Die Mnyalis konnten in ihrer Hütte bleiben, obwohl Sabelo seinen Job als Nachmittagsbetreuer für Grundschüler unmittelbar mit Beginn des Lockdowns verloren hatte. Angestellt war er dort vom Sozialministerium, das über eine sozialverträgliche Lösung aber anscheinend nicht einmal nachdachte. »Als die Regierung die Schließung der Schulen bekannt gegeben hat, wurden wir entlassen. Wir hatten befristete Verträge mit der Option auf Verlängerung, aber es gab nicht einmal Verhandlungen.« Weil er die Stelle erst im Januar angetreten hatte, bekam Mnyali auch kein Arbeitslosengeld.

Über die Runden kam die junge Familie mit dem Gehalt von Nontsikelelo, die ihren Job in einem Callcenter behielt, seit Beginn des Lockdowns aber aus dem Homeoffice in ihrer Hütte arbeitet. »Ich musste zum Herrn des Hauses werden«, sagt die 29-Jährige und muss sogar kurz lachen. Der Ernst kehrt in ihr Gesicht zurück, als sie erklärt, dass sie ihren einjährigen Sohn zu ihrer Mutter geben musste, weil an Kundengespräche sonst kaum zu denken wäre.
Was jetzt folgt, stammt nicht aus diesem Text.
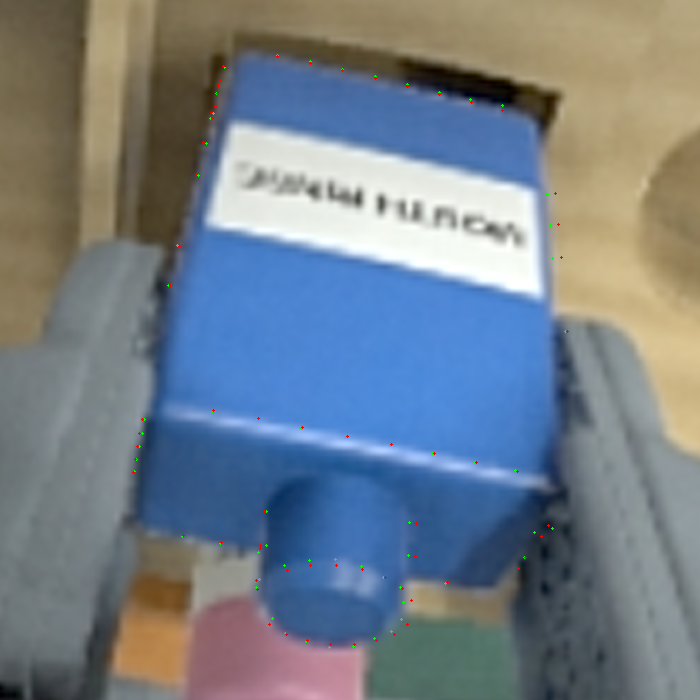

Lediglich am Wochenende kommt der Kleine zurück zu seinen Eltern und der sechsjährigen Schwester. »Ich vermisse ihn sehr. Dass er nicht bei mir ist, ist jeden Tag schwer«, sagt Nontsikelelo.

Finanziell aber kämen sie so gerade eben über die Runden. »Wir kaufen das Nötigste, aber den Luxus, uns mal etwas darüber hinaus zu gönnen, den gibt es nicht mehr«, berichtet Nontsikelelo und erklärt dann, was für sie »Luxus« ist: »Früher haben wir manchmal Essen vom Imbiss geholt, Snacks kaufen wir auch nicht mehr.« Auch Sparpläne hätten sie aussetzen müssen und nicht einmal mehr für die Bestattungsversicherung bezahlen können, ergänzt Sabelo Mnyali.
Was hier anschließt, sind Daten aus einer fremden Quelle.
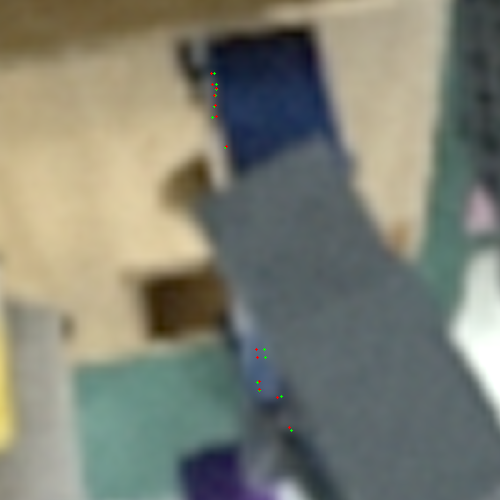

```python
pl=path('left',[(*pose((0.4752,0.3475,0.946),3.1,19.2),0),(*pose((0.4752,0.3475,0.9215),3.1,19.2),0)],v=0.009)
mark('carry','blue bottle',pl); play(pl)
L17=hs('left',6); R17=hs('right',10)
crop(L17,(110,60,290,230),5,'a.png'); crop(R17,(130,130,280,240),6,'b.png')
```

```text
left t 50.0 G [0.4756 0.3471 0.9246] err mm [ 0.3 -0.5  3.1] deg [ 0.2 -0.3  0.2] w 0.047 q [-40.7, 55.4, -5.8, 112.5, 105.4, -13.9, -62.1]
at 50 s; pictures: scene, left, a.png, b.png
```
Allein ist die Familie mit all dem bei weitem nicht: Um 49,8 Prozent, so hat Stats SA berechnet, sank der Haushaltskonsum in Südafrika im zweiten Quartal 2020. Die Mnyalis blicken dennoch wieder mit etwas Zuversicht in die Zukunft. Sabelo hat vor einigen Wochen einen neuen Job gefunden.

Christopher Siwela hofft derweil, dass nach der Aufhebung des Einreiseverbots bald wieder Urlauber nach Südafrika kommen und er wieder in Vollzeit arbeiten kann. Mindestens eine Million Arbeitsplätze jedoch, so schätzen Ökonomen, sind durch den Lockdown auf längere Sicht verloren gegangen.